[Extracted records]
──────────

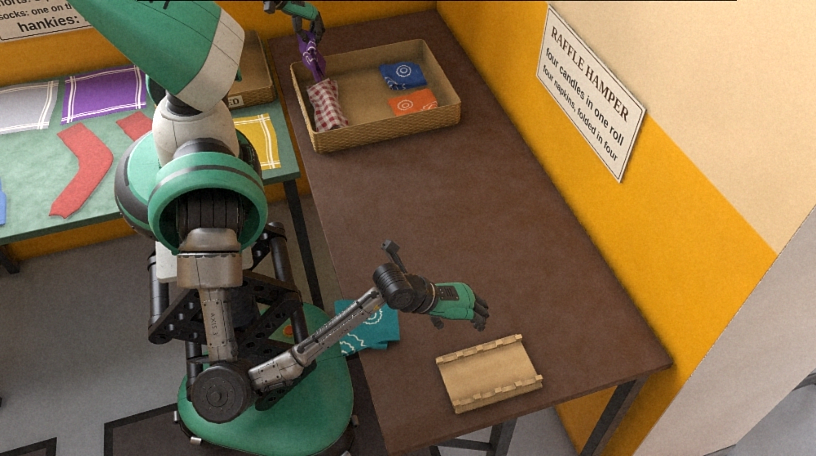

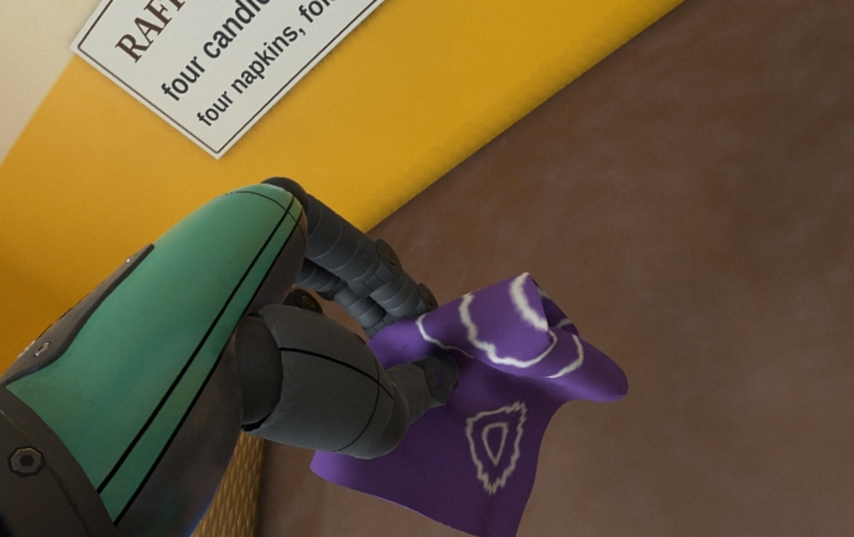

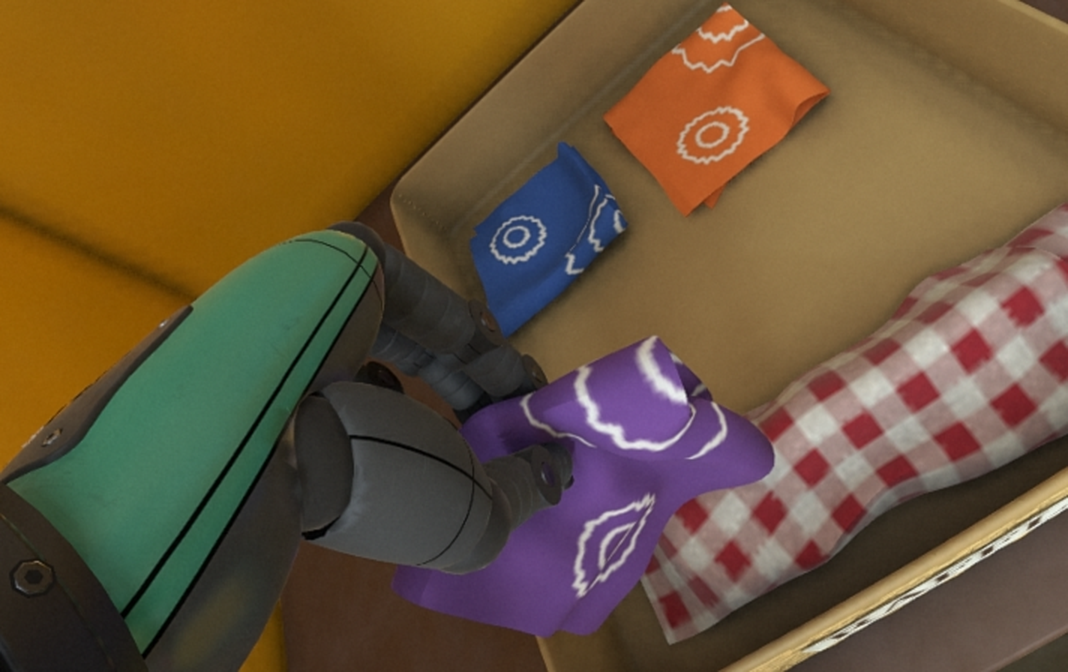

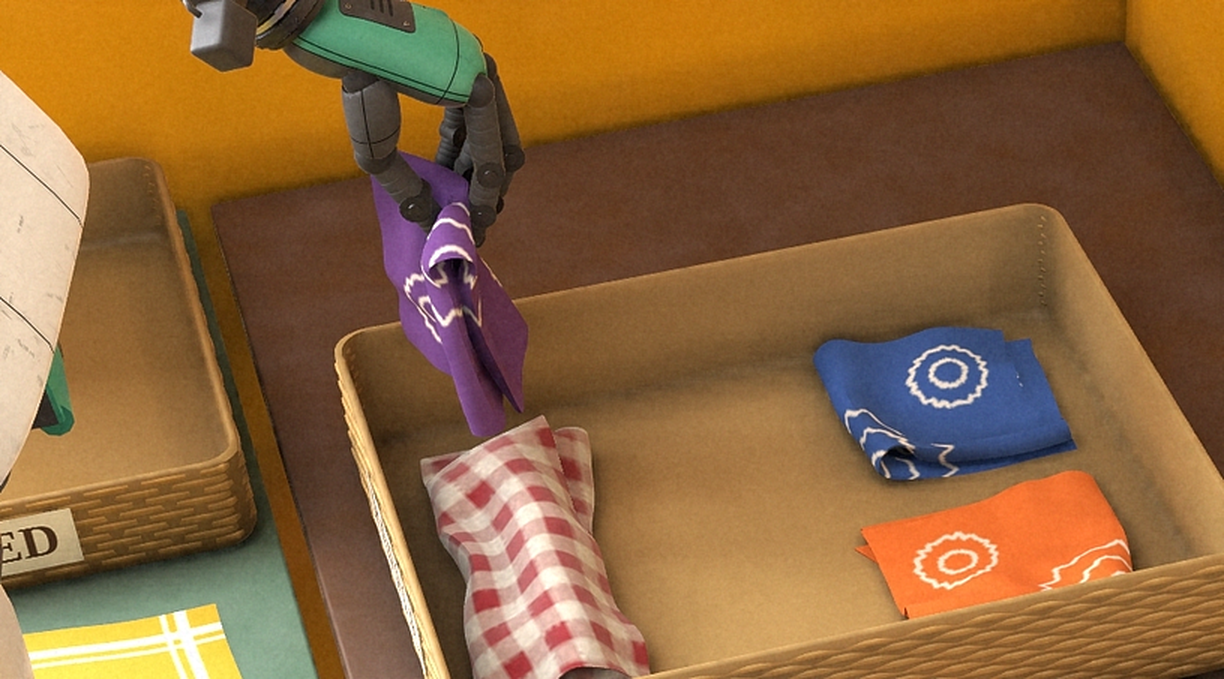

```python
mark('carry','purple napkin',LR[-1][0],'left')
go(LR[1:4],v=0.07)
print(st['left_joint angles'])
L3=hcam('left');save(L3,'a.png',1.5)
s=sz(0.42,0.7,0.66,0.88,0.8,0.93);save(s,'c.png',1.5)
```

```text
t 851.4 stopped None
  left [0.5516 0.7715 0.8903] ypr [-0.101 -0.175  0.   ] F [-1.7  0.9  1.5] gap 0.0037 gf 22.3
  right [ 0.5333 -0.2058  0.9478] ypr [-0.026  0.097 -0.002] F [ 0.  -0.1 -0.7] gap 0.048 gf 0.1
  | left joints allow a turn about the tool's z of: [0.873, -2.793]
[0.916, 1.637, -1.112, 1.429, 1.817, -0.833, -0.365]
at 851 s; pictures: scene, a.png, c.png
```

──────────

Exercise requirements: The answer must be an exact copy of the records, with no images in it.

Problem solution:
```python
mark('carry','purple napkin',LR[-1][0],'left')
go(LR[1:4],v=0.07)
print(st['left_joint angles'])
L3=hcam('left');save(L3,'a.png',1.5)
s=sz(0.42,0.7,0.66,0.88,0.8,0.93);save(s,'c.png',1.5)
```

```text
t 851.4 stopped None
  left [0.5516 0.7715 0.8903] ypr [-0.101 -0.175  0.   ] F [-1.7  0.9  1.5] gap 0.0037 gf 22.3
  right [ 0.5333 -0.2058  0.9478] ypr [-0.026  0.097 -0.002] F [ 0.  -0.1 -0.7] gap 0.048 gf 0.1
  | left joints allow a turn about the tool's z of: [0.873, -2.793]
[0.916, 1.637, -1.112, 1.429, 1.817, -0.833, -0.365]
at 851 s; pictures: scene, a.png, c.png
```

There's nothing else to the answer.